If grade 2 or higher adrenal insufficiency occurs, initiate symptomatic treatment, including hormone replacement therapy as clinically indicated. Withhold or permanently discontinue depending on severity.

Hypophysitis

Immune-mediated hypophysitis reported; may present with acute symptoms associated with mass effect (e.g., headache, photophobia, visual field cuts). May lead to hypopituitarism. If hypophysitis occurs, initiate hormone replacement therapy as clinically indicated. Withhold or permanently discontinue depending on severity.

Thyroid Disorders

Immune-mediated thyroid disorders reported. Thyroiditis may present with or without endocrinopathy. Hypothyroidism may follow hyperthyroidism. Initiate hormone replacement therapy or medical management of hyperthyroidism as clinically indicated. Withhold or permanently discontinue based on severity.

Type 1 Diabetes Mellitus

Type 1 diabetes mellitus reported.

Monitor patients for hyperglycemia or other signs and symptoms of diabetes. Initiate insulin therapy as clinically indicated. Withhold depending on severity.

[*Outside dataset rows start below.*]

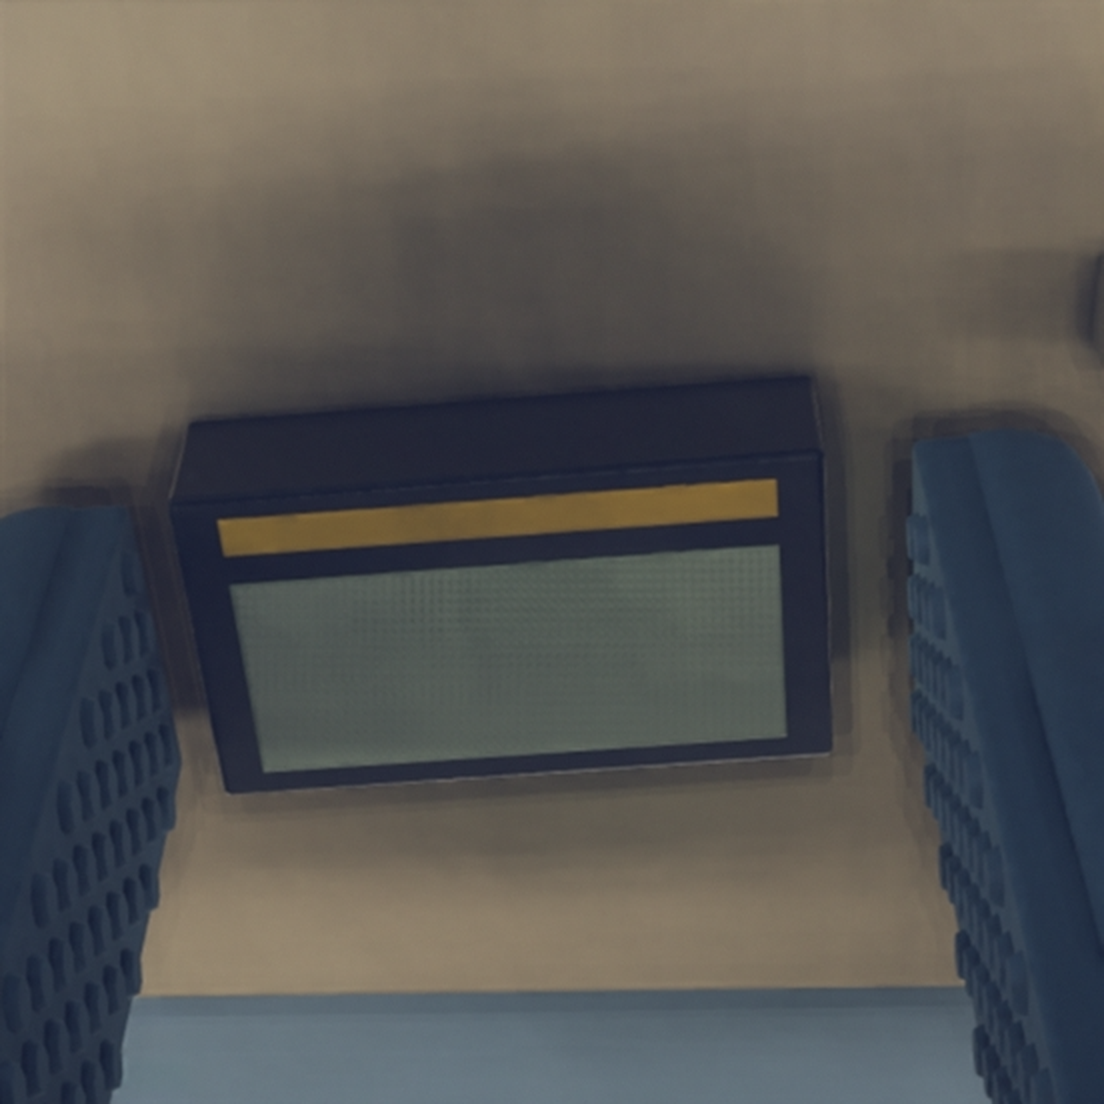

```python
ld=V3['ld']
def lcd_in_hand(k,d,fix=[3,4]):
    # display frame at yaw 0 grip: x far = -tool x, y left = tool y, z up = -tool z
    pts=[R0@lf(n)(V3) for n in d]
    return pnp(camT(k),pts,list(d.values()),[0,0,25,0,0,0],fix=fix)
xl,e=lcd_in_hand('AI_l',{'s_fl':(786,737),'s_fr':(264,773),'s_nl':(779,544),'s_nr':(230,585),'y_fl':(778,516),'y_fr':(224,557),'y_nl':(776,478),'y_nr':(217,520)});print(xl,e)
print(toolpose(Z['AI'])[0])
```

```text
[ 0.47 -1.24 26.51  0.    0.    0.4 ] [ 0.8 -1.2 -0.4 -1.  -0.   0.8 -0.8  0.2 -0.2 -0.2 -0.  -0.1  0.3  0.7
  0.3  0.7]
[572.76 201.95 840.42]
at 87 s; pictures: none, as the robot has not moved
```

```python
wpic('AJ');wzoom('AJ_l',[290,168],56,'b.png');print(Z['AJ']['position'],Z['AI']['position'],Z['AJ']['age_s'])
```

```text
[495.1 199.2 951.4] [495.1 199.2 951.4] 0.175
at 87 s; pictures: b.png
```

Nephritis with Renal Dysfunction

Immune-mediated nephritis reported.

Dermatologic Adverse Reactions

Immune-mediated rash and dermatitis reported. Bullous and exfoliative dermatitis, including Stevens-Johnson syndrome, toxic epidermal necrolysis, and drug reaction with eosinophilia and systemic symptoms (DRESS), has occurred with anti-PD-1/PD-L1 monoclonal antibodies.

For treatment of mild to moderate non-exfoliative rashes, topical emollients and/or topical corticosteroids may be adequate. Withhold or permanently discontinue depending on severity.

Other Immune-mediated Adverse Reactions

Other important immune-mediated adverse reactions reported; in some instances, reactions were severe or fatal.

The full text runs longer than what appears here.